The View from the Downtown St. Louis Bike Patrol

For Sgt. Mike Marks, serving on the St. Louis Metropolitan Police Department (SLMPD) Bike Unit is about more than safety.

“Bike officers are truly ambassadors for the City of St. Louis,” he says. “For residents, businesspeople and visitors – sometimes we’re the only local officials they interact with in a day. We set the groundwork for how they see the city.”

The SLMPD Bike Unit was created in 1997 in response to growing foot traffic in Downtown St. Louis, to promote safety and ensure visitors have a positive experience when they come Downtown.

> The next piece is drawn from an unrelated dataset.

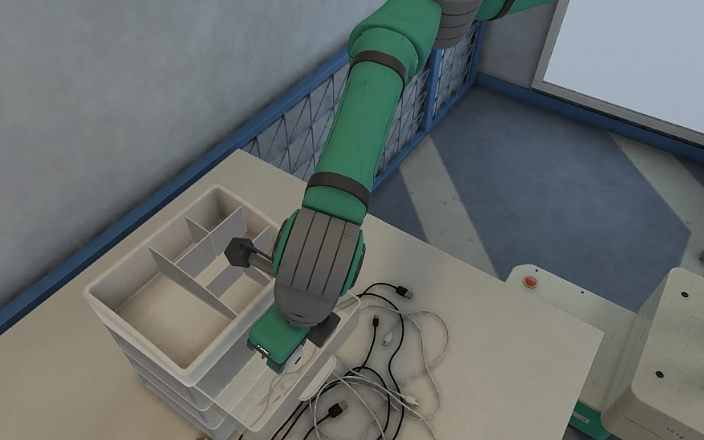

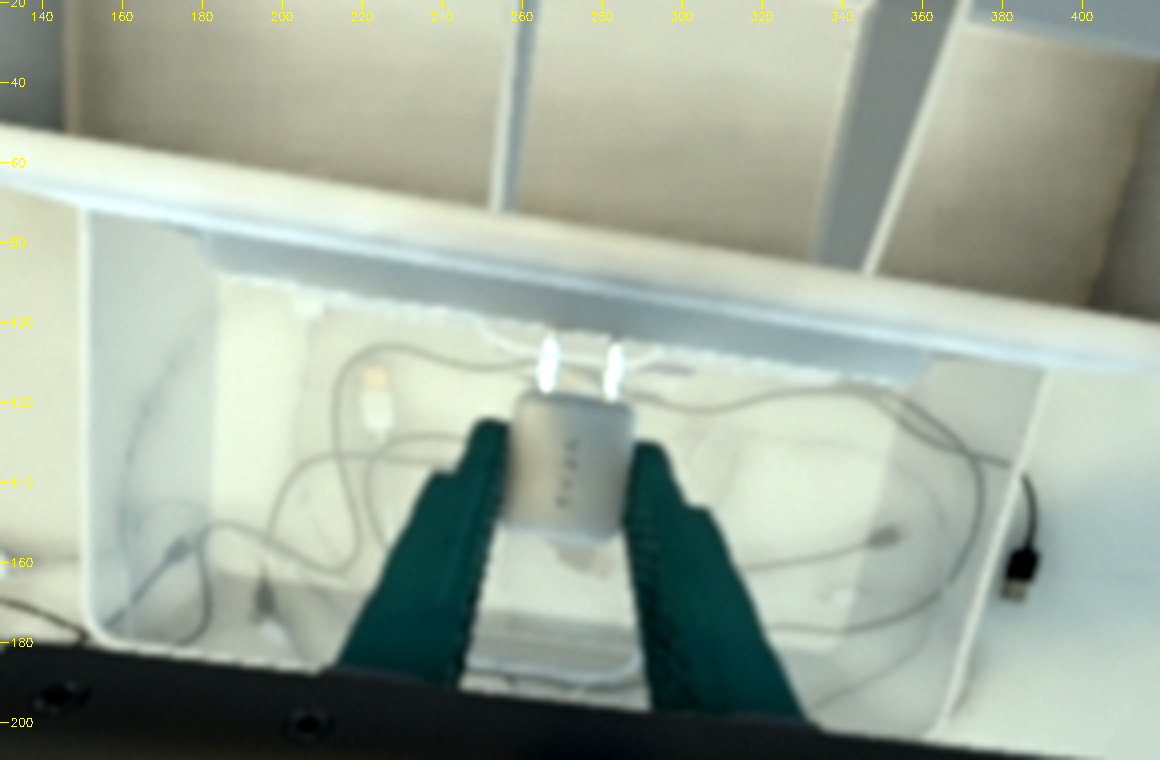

A coveted role within the department, the 30-officer team is the only SLMPD Bike Unit dedicated to a neighborhood in the City of St. Louis – and is funded through the Downtown St. Louis Community Improvement District (CID).

“If not for the CID, there would not be a Downtown bike unit,” according to Sgt. Marks. “From the office we rent, to our uniforms and bikes – funding from the CID has made us what we are today.”

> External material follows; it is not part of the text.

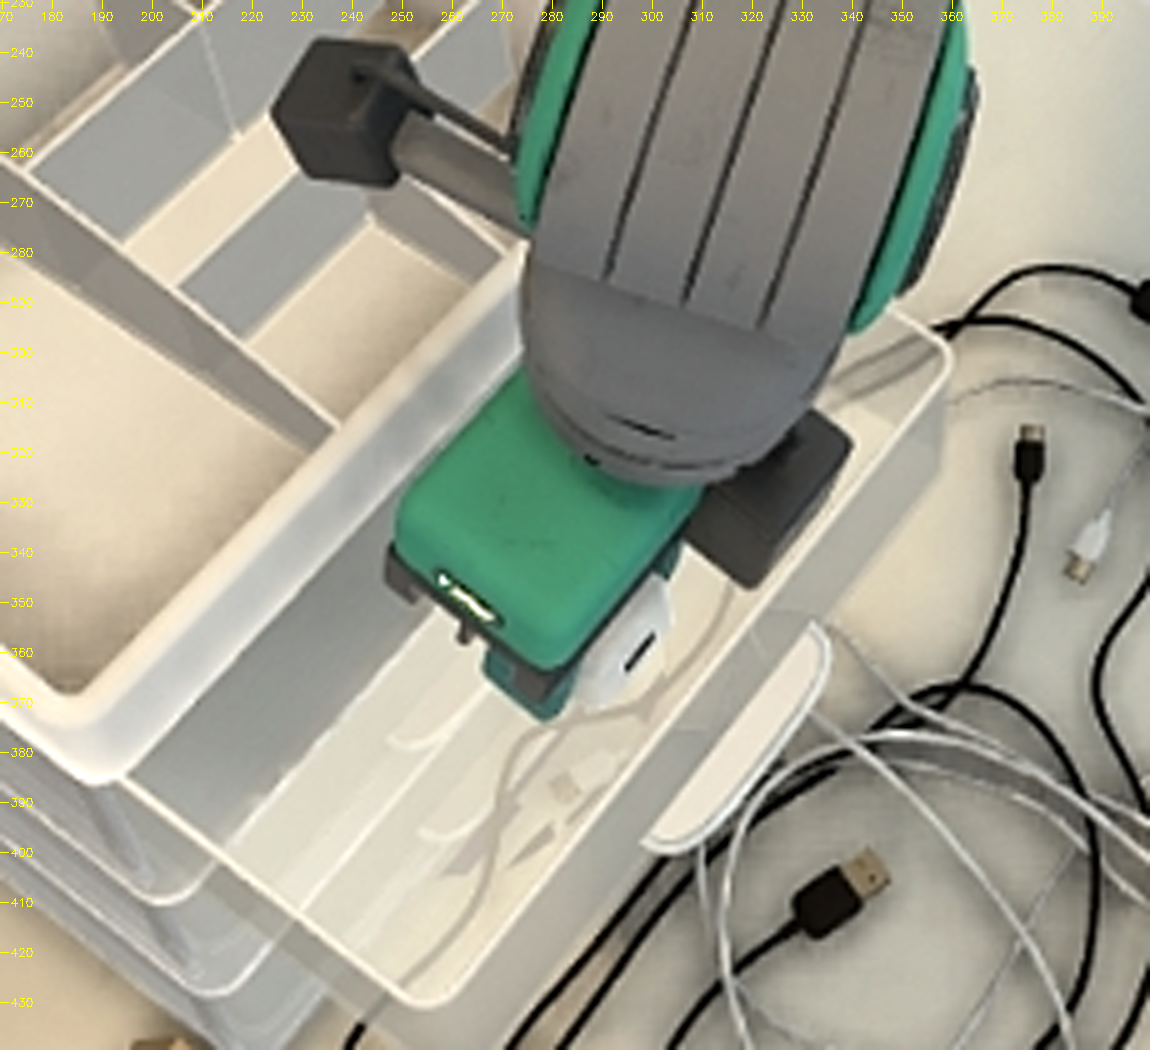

Sgt. Marks is a 33-year veteran of the SLMPD, and the most tenured sergeant on the department’s roster. He joined the bike unit in 2009 to support extra security Downtown during the Major League Baseball All-Star Game in St. Louis. In the decade-plus since, the highlight for Sgt. Marks has been the relationships he gets to build while on duty – and it’s one of the reasons he’s considering delaying his retirement in a few years.

“A bike officer is much more accessible and approachable. I felt like I met more people in the first five days on a bike than five years in a car,” he explained. “It’s extremely rewarding.”

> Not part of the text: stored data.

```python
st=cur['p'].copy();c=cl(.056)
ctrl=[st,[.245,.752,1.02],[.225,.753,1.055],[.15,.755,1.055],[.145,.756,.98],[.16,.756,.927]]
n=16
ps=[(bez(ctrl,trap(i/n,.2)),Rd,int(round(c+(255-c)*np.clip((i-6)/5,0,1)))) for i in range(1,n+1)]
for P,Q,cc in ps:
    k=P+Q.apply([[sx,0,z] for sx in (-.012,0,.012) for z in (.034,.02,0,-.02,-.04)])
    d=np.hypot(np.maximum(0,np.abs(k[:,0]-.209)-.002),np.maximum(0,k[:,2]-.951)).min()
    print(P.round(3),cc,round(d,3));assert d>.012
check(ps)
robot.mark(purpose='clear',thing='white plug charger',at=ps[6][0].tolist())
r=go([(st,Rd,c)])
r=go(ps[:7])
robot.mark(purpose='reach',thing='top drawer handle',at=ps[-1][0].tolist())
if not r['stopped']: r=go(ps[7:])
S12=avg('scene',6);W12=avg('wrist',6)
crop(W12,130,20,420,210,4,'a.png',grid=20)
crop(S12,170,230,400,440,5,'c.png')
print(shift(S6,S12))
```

Sgt. Marks sees the bike unit’s role as a type of community oriented policing, a practice based on building trust and mutual respect between police and communities, and often lauded for effectively addressing underlying issues and negative patterns.

“Relationships are the cornerstone of our job,” says Sgt. Marks. “We know our residents, our workforce and even the transient homeless population on a first name basis. These relationships – these friendships – are so important.”

For Officer Cristina Widbin, it’s just those kinds of relationships that are uniquely possible on the bike unit.

“The community gets to know us as people, not just as a uniform, and that builds trust,” she says. “If something happens, people can feel a bit safer because they know who they’re calling for help.”

Officer Widbin joined the police force more than 12 years ago, and has been on the bike unit for nearly half that time. She’s enjoyed witnessing the city transform over her tenure.

“I’ve seen more and more lofts, hotels and restaurants opening up,” says Officer Widbin. “It feels like life is really coming back into the Downtown area – both day life and nightlife.”

Lucky for new and returning visitors alike, Sgt. Marks and Officer Widbin are on the job, committed to protecting the Downtown community. And as Officer Widbin points out, the Bike Unit is only one piece of the safety puzzle operating Downtown. In addition to her team, the district’s officers and private security officers are also on patrol, a collaboration of teams that can be felt across the entire Downtown core.

BIKE UNIT-APPROVED

One of the best parts of the bike unit’s job is the opportunity to try everything Downtown St. Louis has to offer. Here are Sgt. Marks’ and Officer Widbin’s top recommendations to visitors who they meet on the street.

SIGHT-SEEING

COFFEE

FOOD

Marks: Campbell House Museum

  • (1508 Locust St.)

Widbin: St. Louis Riverfront

  • (her favorite spot is near 4th and Olive)
Marks: He doesn’t drink coffee but says Lucas Park Grille has THE BEST iced tea

  • (1234 Washington Ave.)

Widbin: Park Avenue Coffee

  • (417 N 10th St.)
Marks: Pi Pizza

  • (610 Washington Ave.)

Widbin: Carlos’ Hot Dogs

  • (food stand at the corner of 6th and Olive)

For more information on the CID and its important efforts to make Downtown an attractive place for businesses, residents, and visitors, visit downtownstl.org/downtown-cid.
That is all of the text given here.